When the COVID-19 pandemic began, Asian Languages and Cultures professor and chair Rivi Handler-Spitz turned to a beloved old hobby to cope with the uncertainty and worry she was feeling: one day in March 2020, she sketched her fears about her parents’ exposure to the virus. The next day, she drew again. Before long, her daily drawing became routine, and Handler-Spitz started sharing her work with friends and family via email. Then she committed to keeping her daily project going for at least a year.
In 2021, ten of her comics were featured in The COVID Chronicles: A Comics Anthology, a collection of graphic narratives from artists around the world, edited by Kendra Boileau and Rich Johnson. In November, The Washington Post featured the anthology on its “Best Graphic Novels of 2021” list. And most days, Handler-Spitz still draws. “In the beginning I thought I’d need a reserve of ideas to keep this up,” she says. “But over time, I realized there’s never any dearth of material. Sometimes it can be cathartic to realize I’ve come to understand a problem better by drawing about it.”
Marlon James, Moon Witch, Spider King (Riverhead Books, 2022)
“In the second book of his Dark Star trilogy, James coaxes beauty from dark thoughts, leaving readers with a concaved, mystical, and African-inspired world that begins in free-fall. . . . In a world as thoroughly imagined as J.R.R. Tolkien’s, no detail seems spared. Full figured and richly drawn, Moon Witch, Spider King is the bridge of a trilogy and also a creation that, like James’ talent, stands alone.” —Natashia Deón, Los Angeles Times
Gretchen Legler ’84, Woodsqueer: Crafting a Sustainable Rural Life (Trinity University Press, 2022)

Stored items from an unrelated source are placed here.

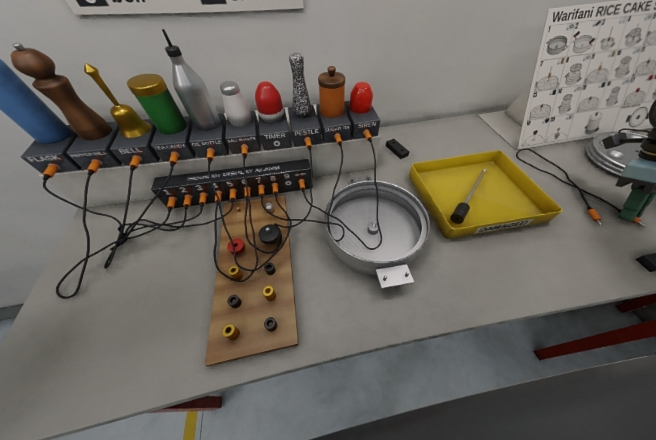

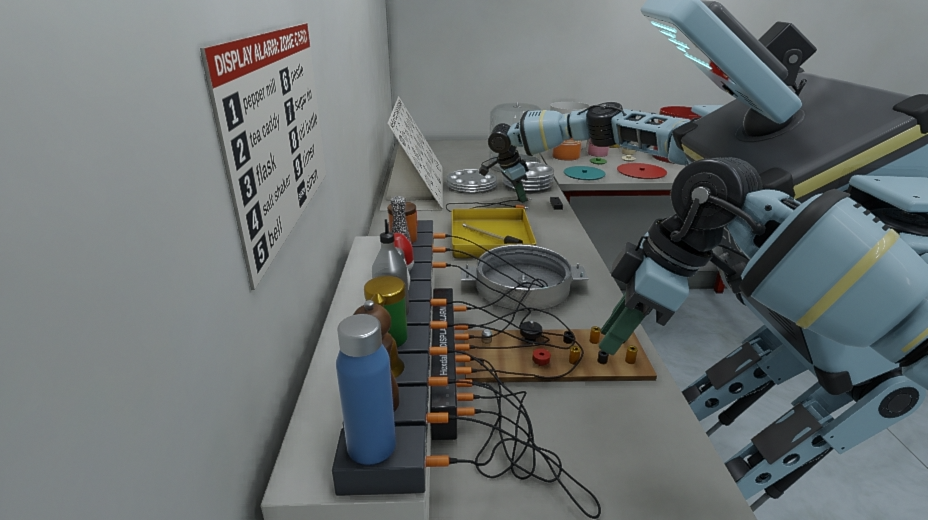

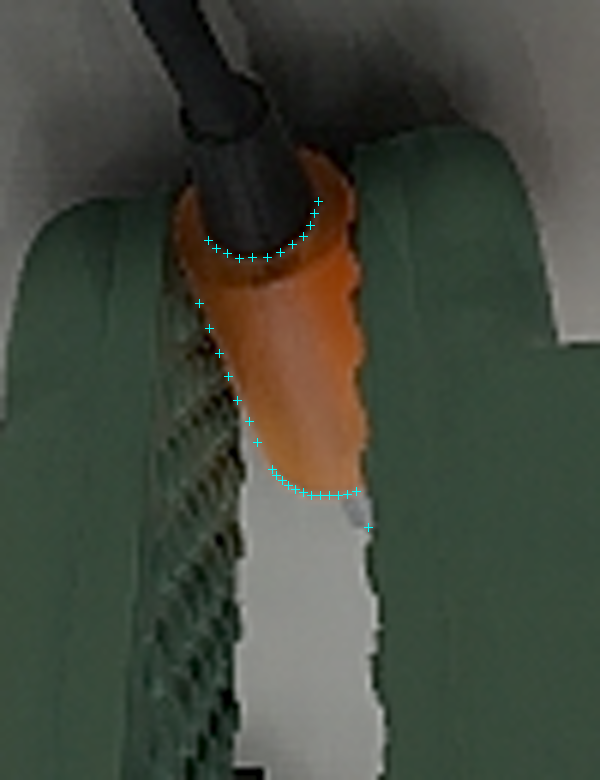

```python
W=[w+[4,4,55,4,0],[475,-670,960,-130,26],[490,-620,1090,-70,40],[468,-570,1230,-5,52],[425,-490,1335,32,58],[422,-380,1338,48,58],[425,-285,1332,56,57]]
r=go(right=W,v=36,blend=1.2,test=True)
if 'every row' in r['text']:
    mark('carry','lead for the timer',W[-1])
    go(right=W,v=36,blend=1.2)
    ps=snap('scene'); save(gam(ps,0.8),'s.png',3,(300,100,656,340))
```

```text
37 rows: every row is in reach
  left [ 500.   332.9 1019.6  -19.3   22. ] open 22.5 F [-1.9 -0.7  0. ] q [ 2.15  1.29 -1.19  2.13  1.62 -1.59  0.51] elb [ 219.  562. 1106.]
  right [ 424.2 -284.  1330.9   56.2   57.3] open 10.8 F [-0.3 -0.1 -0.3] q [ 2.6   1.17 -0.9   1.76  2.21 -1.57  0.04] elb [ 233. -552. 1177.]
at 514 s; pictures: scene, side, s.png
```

“After my dip in the pond, I felt a profound physical sense of wellbeing—cool, dry, rejuvenated. Ruth and I sat on a rustic wooden bench in the woods and talked about our days. It came to me suddenly, inexplicably—a powerful yes! I could live in this place, in the woods of rural Maine, for a long time. Maybe even forever. I tested the feeling—pushed against it—like a goat testing a fence. I didn’t have to stay here, but I didn’t necessarily want to leave. That seemed like something new. Other places I’d inhabited, other lives I’d lived, didn’t feel quite right. I’d felt hemmed in by them, constrained; ‘trapped’ might be a better word. But this place, this landscape of woods and pastures, dirt roads, barns, stone walls, ponds, and old mountains, finally felt like it could be home. And so, when Ruth said she’d found us an almost perfect house, a house we could make perfect for us, I was willing to make a commitment. For better or worse, we felt as if we were ready—for each other, for the house, for the land, and for a farming, gardening, and foraging way of life. I had no idea in the beginning how that commitment would be tested.”

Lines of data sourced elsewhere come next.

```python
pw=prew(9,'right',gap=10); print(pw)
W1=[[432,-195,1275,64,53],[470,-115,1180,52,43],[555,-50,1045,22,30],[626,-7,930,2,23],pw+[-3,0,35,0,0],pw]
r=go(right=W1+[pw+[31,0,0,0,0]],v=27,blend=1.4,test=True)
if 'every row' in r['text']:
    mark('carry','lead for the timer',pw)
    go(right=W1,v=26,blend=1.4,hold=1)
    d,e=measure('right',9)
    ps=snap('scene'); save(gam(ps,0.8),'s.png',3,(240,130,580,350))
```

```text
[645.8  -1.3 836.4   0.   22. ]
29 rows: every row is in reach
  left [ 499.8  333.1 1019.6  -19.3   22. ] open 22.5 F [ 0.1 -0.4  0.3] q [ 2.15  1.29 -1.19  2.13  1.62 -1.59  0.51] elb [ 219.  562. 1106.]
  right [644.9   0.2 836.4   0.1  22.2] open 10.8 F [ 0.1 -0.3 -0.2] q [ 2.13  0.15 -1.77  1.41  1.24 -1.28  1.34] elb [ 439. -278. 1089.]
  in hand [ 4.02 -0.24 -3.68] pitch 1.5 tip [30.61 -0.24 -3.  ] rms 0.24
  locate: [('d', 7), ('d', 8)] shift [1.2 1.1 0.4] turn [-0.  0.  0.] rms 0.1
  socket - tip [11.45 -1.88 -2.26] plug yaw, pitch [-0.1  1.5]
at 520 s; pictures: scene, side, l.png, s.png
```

Tim Paulson ’75, Forty Years of Making ‘Good Trouble’: The Selected Labor Writings of a San Francisco Labor Leader (Senders Publishing, 2021)

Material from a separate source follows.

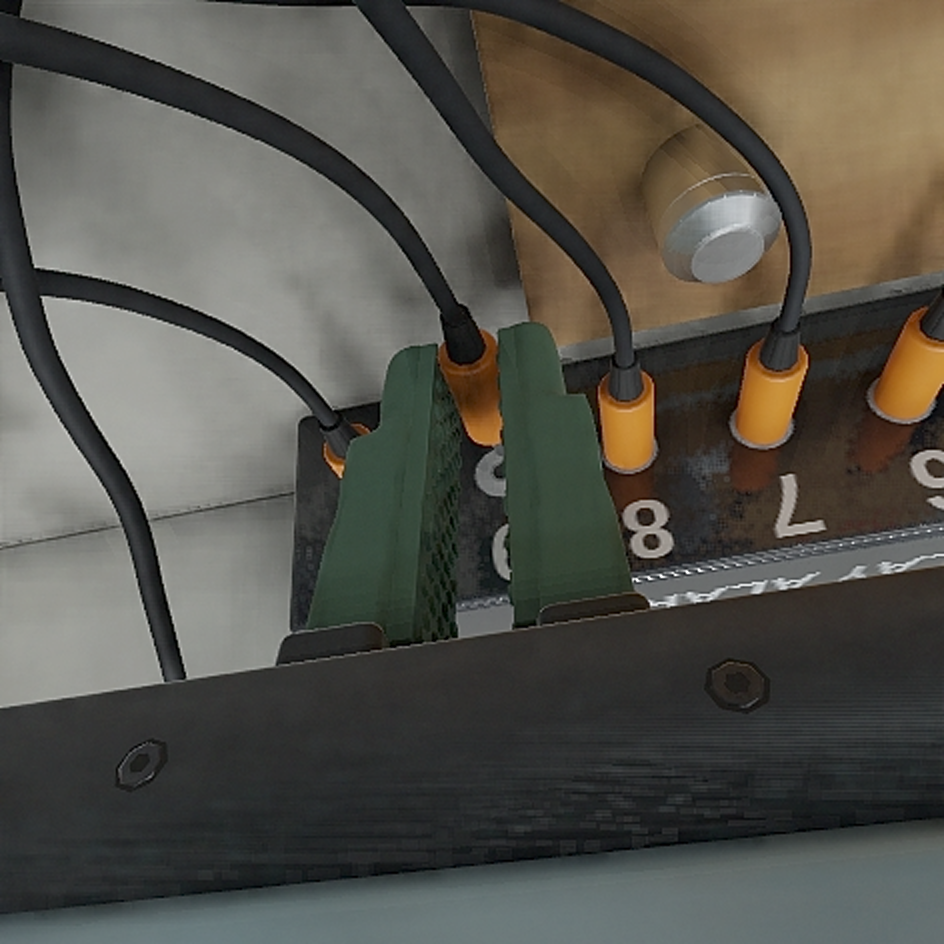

Tim Paulson ’75 recently retired after a career that included being the first person to lead the over 150 unions of both the San Francisco Labor Council, AFL-CIO, and the San Francisco Building and Construction Trades Council. Over the years, his efforts included collective bargaining, policy research, legislative campaigns, and get-out-the- vote efforts. “Everything I did was for people to have a voice at work,” he says.
Making History: Our labor council ran a legislative campaign for a bill called the San Francisco Health Care Security Ordinance, to get employers of more than twenty people to provide health care. [US Representative and Speaker] Nancy Pelosi brought it as part of the national legislation that became the Affordable Care Act. That all started here in San Francisco, and I’m pretty proud of the campaign we developed to make it happen.
Formative Lesson: When I was a young organizer, some construction workers told me they’d like to join our union. We did a very thorough campaign with the workers, and almost all of them signed cards pledging to join. I was a monitor at the union election, and as they walked past me, I could tell something was askew—they wouldn’t look me in the eye. All of their votes flipped, and I found out later that the boss and foreman had gone to their houses and threatened their employment, which is against the law. That changed how I approached union elections. We started trying out other tactics: getting out on the street, threatening boycotts, bringing in politicians and people from faith communities, doing media campaigns.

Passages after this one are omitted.